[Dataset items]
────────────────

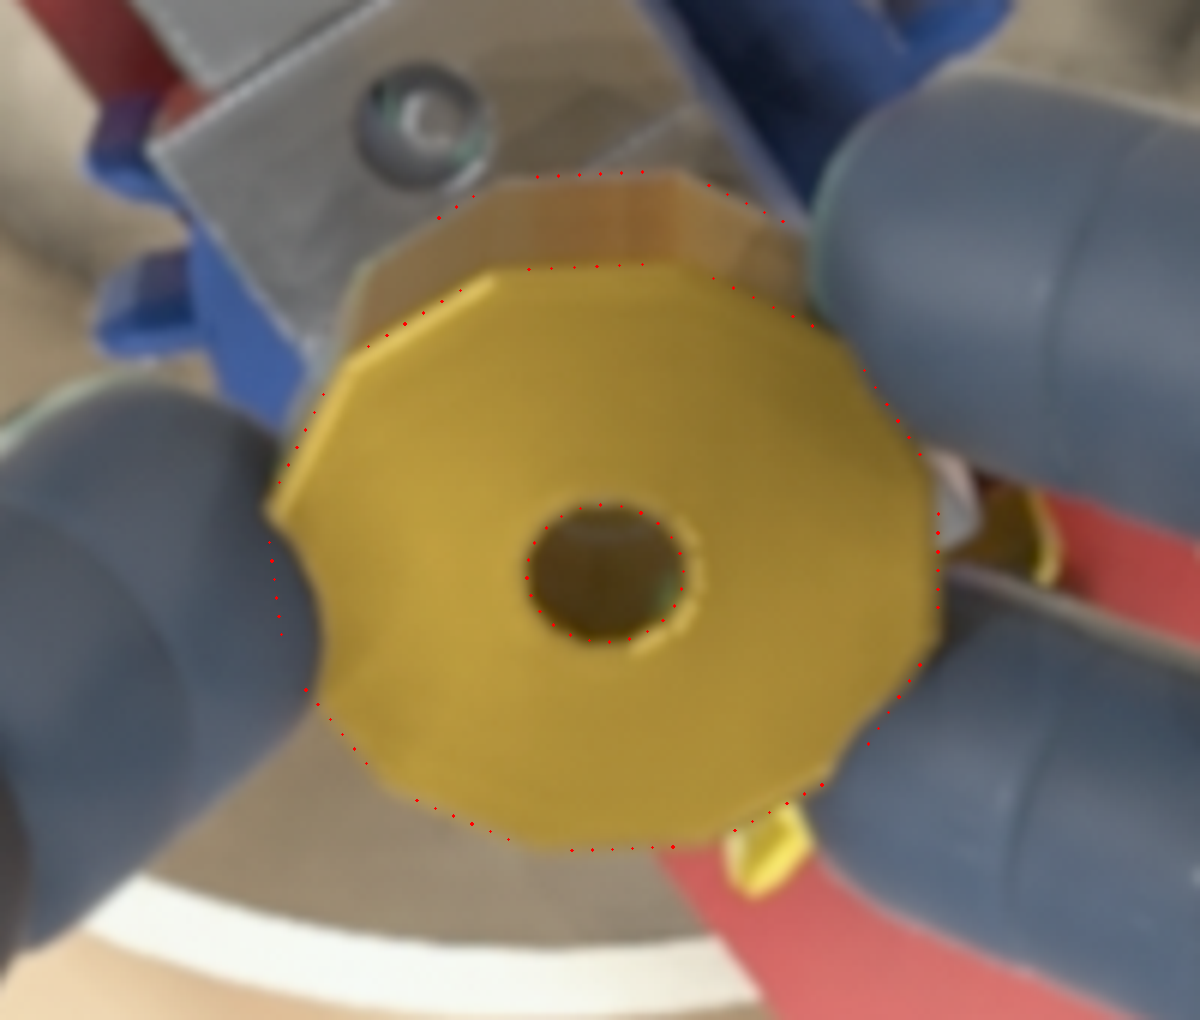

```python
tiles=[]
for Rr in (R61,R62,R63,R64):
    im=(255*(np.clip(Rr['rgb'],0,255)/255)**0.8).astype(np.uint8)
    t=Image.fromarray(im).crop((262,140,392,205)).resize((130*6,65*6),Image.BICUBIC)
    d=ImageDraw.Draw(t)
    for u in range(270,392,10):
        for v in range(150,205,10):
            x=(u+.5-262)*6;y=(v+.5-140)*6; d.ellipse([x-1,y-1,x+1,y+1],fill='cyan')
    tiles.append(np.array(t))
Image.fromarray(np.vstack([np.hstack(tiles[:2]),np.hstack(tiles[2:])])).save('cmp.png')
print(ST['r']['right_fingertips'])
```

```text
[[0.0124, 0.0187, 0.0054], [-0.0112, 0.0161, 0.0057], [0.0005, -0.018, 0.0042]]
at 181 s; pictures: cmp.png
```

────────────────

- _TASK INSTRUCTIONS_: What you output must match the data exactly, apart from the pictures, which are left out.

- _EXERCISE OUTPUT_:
```python
tiles=[]
for Rr in (R61,R62,R63,R64):
    im=(255*(np.clip(Rr['rgb'],0,255)/255)**0.8).astype(np.uint8)
    t=Image.fromarray(im).crop((262,140,392,205)).resize((130*6,65*6),Image.BICUBIC)
    d=ImageDraw.Draw(t)
    for u in range(270,392,10):
        for v in range(150,205,10):
            x=(u+.5-262)*6;y=(v+.5-140)*6; d.ellipse([x-1,y-1,x+1,y+1],fill='cyan')
    tiles.append(np.array(t))
Image.fromarray(np.vstack([np.hstack(tiles[:2]),np.hstack(tiles[2:])])).save('cmp.png')
print(ST['r']['right_fingertips'])
```

```text
[[0.0124, 0.0187, 0.0054], [-0.0112, 0.0161, 0.0057], [0.0005, -0.018, 0.0042]]
at 181 s; pictures: cmp.png
```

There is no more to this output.